Analysis of Busy-Time Scheduling on Heterogeneous Machines

TL;DR

This paper introduces algorithms for efficiently scheduling jobs on heterogeneous machines to minimize total costs, considering machine capacities and job time intervals, with proven approximation guarantees.

Contribution

It presents the first asymptotically optimal approximation algorithms for busy-time scheduling on heterogeneous machines in both offline and online settings.

Findings

Developed an $O(1)$-approximation algorithm for offline scheduling.

Designed an $O(mu)$-competitive online algorithm.

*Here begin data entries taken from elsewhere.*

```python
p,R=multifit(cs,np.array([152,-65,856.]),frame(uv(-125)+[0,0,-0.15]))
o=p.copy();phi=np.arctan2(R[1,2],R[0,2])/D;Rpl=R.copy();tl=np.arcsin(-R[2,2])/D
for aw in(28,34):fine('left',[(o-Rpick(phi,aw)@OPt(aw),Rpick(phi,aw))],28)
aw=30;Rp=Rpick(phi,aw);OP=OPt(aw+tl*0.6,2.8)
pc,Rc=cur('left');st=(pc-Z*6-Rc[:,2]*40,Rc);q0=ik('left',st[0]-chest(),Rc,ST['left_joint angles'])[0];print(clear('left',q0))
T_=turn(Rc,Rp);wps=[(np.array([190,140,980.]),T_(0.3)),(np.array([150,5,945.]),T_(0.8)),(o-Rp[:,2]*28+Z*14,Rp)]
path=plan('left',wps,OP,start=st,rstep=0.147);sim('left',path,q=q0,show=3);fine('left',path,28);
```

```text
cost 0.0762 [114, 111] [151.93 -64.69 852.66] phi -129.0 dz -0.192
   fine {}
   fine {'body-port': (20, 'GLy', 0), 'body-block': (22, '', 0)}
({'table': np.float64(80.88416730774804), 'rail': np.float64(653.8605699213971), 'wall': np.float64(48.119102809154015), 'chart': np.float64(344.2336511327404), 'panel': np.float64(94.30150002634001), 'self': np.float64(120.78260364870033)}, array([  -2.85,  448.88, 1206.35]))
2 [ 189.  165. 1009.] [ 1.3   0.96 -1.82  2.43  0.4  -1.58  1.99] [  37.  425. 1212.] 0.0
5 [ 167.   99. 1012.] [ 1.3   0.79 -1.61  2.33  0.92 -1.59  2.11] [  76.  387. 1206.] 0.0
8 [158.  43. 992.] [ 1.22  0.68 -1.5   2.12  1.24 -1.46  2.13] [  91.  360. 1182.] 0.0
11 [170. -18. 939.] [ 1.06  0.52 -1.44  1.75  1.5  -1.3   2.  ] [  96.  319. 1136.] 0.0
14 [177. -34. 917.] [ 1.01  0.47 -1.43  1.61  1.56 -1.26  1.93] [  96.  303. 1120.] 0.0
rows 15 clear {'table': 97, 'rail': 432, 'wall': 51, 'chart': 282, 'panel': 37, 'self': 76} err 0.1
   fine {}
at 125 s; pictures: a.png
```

Proved the algorithms' asymptotic optimality.

Abstract

This paper studies a generalized busy-time scheduling model on heterogeneous machines. The input to the model includes a set of jobs and a set of machine types. Each job has a size and a time interval during which it should be processed. Each job is to be placed on a machine for execution. Different types of machines have distinct capacities and cost rates. The total size of the jobs running on a machine must always be kept within the machine's capacity, giving rise to placement restrictions for jobs of various sizes among the machine types. Each machine used is charged according to the time duration in which it is busy, i.e., it is processing jobs. The objective is to schedule the jobs onto machines to minimize the total cost of all the machines used. We develop an $O(1)$-approximation algorithm in the offline setting and an $O(\mu)$-competitive algorithm in the online setting (where $\mu$ is the max/min job length ratio), both of which are asymptotically optimal.